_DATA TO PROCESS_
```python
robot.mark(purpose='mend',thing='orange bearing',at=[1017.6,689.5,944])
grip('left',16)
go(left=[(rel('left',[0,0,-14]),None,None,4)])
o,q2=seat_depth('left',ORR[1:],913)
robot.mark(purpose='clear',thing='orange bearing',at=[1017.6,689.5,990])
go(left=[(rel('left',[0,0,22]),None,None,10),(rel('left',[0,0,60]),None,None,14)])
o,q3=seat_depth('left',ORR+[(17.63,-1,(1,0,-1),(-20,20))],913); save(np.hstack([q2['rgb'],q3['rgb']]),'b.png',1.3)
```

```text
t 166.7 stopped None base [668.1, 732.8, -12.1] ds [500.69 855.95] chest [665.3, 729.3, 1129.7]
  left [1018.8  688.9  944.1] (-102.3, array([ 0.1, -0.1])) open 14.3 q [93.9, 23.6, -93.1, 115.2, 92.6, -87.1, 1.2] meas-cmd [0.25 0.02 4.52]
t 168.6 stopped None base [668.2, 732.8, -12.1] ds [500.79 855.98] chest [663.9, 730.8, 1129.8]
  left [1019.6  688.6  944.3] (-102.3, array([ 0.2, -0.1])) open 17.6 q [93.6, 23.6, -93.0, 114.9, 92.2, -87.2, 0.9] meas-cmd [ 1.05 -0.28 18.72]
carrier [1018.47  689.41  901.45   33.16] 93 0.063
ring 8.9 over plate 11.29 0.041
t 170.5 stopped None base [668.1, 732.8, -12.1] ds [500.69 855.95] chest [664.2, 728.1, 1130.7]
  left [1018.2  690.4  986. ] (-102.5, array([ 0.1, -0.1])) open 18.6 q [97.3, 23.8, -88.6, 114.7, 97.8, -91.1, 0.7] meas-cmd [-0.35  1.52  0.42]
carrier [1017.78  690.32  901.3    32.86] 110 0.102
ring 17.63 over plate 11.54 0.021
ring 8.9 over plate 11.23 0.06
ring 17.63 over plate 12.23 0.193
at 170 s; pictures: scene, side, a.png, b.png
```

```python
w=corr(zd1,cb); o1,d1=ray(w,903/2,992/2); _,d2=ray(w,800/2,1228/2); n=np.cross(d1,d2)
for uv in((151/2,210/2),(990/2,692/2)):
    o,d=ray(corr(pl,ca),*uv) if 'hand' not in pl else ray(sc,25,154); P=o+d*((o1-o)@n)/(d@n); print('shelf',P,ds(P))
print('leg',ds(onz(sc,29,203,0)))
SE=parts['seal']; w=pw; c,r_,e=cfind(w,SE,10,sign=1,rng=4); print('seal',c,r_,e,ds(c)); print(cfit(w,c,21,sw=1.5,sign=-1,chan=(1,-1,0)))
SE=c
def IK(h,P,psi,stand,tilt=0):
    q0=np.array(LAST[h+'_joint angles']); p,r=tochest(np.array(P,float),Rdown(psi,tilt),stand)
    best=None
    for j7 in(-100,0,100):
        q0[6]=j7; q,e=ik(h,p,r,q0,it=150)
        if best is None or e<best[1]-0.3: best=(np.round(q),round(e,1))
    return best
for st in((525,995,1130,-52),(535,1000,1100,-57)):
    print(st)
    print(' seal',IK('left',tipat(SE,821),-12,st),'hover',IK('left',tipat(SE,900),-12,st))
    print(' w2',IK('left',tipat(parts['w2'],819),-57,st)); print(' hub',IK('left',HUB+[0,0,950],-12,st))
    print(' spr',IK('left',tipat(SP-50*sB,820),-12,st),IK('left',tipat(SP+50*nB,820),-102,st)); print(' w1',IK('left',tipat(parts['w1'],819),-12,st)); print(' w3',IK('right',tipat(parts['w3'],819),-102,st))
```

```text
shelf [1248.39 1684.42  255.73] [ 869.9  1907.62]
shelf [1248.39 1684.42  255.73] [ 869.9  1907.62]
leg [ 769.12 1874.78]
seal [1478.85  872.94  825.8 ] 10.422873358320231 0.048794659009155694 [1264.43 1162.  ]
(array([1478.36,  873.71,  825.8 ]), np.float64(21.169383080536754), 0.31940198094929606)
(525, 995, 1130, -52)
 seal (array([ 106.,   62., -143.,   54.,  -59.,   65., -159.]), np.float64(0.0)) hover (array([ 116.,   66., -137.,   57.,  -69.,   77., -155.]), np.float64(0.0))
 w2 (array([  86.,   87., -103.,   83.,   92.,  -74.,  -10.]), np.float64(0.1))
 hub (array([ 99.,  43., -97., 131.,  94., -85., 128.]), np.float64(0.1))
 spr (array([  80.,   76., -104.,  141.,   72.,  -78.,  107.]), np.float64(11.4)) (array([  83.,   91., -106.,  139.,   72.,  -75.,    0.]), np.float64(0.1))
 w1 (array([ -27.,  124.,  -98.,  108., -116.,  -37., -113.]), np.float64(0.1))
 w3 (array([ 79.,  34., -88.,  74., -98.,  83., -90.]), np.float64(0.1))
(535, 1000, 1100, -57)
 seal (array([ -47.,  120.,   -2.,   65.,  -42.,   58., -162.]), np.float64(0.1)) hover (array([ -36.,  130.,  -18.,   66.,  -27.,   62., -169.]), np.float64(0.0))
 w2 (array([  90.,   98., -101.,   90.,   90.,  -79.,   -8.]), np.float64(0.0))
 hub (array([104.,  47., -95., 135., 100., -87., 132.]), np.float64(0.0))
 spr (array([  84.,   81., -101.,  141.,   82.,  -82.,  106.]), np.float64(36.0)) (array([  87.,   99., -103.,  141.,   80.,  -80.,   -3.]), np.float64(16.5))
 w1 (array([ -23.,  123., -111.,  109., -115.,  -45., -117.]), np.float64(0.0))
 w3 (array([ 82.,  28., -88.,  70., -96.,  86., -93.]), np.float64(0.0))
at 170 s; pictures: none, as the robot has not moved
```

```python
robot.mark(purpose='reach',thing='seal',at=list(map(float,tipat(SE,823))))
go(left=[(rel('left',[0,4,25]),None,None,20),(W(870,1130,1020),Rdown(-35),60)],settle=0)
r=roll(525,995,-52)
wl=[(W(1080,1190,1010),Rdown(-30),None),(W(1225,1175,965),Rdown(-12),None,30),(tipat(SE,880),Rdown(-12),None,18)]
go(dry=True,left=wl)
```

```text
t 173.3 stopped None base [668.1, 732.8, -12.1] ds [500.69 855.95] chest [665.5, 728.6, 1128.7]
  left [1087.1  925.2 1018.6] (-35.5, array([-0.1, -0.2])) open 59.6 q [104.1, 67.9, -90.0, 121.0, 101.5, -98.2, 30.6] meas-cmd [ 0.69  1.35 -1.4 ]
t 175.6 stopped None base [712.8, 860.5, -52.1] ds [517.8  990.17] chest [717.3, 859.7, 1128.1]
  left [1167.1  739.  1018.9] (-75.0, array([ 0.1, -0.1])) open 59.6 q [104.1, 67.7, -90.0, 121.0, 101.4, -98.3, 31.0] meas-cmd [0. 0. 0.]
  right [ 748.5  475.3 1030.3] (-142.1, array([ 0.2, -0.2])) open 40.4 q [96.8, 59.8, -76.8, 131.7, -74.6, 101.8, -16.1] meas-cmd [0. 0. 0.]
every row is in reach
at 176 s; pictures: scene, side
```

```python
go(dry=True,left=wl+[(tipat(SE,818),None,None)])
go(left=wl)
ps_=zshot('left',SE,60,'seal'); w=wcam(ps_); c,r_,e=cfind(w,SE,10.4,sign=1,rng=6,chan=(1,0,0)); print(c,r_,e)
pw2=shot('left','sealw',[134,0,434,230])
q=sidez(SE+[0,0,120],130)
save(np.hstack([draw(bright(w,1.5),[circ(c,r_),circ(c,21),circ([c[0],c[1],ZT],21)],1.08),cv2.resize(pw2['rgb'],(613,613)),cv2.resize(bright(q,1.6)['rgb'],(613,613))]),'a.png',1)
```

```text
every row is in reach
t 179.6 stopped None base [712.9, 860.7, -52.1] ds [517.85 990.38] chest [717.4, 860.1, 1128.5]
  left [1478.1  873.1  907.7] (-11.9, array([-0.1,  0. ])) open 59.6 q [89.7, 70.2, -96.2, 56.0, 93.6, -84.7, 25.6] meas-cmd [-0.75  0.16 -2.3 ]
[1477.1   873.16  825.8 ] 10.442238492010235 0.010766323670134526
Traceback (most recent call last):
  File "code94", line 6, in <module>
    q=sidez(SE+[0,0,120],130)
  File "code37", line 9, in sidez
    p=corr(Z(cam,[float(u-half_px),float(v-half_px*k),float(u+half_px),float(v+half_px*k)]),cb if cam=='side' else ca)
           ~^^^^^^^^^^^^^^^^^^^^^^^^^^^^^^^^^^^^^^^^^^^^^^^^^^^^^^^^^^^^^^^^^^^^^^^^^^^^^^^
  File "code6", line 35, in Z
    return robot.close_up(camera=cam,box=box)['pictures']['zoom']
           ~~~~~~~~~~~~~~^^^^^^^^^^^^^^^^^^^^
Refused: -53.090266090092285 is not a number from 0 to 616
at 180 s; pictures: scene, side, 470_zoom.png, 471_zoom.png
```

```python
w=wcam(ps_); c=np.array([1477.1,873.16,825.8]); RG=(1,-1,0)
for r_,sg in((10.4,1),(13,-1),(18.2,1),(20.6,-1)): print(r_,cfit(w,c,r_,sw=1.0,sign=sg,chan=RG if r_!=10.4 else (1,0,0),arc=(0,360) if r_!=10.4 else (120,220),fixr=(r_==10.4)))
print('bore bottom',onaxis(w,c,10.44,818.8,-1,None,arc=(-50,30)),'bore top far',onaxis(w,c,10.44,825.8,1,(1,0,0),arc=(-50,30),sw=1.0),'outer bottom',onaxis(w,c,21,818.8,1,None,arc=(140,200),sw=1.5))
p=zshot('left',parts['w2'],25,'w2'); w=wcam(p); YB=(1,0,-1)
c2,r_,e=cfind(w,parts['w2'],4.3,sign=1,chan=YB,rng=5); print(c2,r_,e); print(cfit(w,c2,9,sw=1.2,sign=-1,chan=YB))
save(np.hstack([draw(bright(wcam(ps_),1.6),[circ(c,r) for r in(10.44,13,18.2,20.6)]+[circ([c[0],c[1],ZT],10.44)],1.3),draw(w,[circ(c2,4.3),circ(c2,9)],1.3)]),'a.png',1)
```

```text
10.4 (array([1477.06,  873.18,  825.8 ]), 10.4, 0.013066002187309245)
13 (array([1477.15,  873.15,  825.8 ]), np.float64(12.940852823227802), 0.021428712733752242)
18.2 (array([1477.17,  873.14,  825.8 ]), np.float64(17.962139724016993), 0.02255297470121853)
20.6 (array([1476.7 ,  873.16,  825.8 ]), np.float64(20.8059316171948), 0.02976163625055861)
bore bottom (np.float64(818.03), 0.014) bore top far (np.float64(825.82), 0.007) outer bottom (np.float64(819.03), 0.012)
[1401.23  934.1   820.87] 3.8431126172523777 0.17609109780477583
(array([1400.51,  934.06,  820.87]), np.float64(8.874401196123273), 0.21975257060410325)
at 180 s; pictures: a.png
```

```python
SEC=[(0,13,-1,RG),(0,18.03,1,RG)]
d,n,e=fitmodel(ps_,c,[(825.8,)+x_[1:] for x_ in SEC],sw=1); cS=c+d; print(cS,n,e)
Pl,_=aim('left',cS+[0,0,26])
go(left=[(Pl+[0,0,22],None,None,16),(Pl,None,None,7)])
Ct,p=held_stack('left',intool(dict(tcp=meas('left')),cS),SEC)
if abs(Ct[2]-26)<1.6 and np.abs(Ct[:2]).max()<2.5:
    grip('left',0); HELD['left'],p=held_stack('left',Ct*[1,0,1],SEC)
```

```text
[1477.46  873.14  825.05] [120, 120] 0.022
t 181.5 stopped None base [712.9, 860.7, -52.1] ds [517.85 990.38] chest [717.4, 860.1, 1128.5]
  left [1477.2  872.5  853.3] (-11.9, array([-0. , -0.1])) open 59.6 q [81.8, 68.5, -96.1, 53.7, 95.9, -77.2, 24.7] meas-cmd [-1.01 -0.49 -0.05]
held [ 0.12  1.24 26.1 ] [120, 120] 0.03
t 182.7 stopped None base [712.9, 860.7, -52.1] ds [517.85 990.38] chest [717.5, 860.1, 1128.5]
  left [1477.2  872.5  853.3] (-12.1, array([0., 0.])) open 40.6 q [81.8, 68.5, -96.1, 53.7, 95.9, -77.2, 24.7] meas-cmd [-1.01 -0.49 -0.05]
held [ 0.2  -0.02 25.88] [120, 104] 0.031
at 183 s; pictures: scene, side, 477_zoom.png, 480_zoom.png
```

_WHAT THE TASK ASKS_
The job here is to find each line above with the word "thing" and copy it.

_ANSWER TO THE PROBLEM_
robot.mark(purpose='mend',thing='orange bearing',at=[1017.6,689.5,944])
robot.mark(purpose='clear',thing='orange bearing',at=[1017.6,689.5,990])
robot.mark(purpose='reach',thing='seal',at=list(map(float,tipat(SE,823))))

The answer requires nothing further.